Design, fabrication, characterization and properties of metallic and conductive smart polymeric textiles for multifunctional applications

Abstract

Recent advancements and the rapid development in wearable electronics, (e-textiles), sensors and technology, as well as smart human–machine interfaces, have recently propelled the fabrication of metallic and conductive fibers and textiles for a versatile range of applications, including sensors, photonics, optoelectronics, wearable electronics, electromagnetic interference (EMI) shielding and heat generators, ascribed to features such as durability, elevated conductivity, low weight and satisfactory flexibility. Hence, textile materials, hitherto perceived merely as an interface separating the wearer from the environment, perform more critical functions in varying segments, including industrial, sport, medical, security, oil and gas, entertainment, aerospace, military, automotive, technical, agricultural and so on.

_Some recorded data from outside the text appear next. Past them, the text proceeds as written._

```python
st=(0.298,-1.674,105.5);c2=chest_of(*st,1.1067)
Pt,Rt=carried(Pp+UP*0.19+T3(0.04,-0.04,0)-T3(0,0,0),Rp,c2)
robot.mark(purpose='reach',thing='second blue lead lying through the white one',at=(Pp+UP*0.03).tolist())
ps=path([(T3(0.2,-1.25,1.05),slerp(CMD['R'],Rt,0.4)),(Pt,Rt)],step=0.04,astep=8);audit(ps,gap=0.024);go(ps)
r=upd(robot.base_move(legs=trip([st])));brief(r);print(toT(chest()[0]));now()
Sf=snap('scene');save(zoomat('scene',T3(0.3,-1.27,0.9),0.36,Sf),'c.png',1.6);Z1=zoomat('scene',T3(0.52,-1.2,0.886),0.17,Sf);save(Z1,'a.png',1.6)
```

The development of advanced strategies to construct metallized and conductive fibers and textiles have further provided greater protection and enhanced metallized textile surfaces resistive to mechanical forces, corrosion and abrasion, inclusive of other external parameters. Therefore, this paper presents recent advances in the development, fabrication, characterization and wearable sensors applications of metallized and conductive fibers and textiles, with special emphasis on three forms of conductive fibers, namely metallic, carbon- and polymeric affiliated fibers and textiles, with regard to intelligent human–machine interfaces.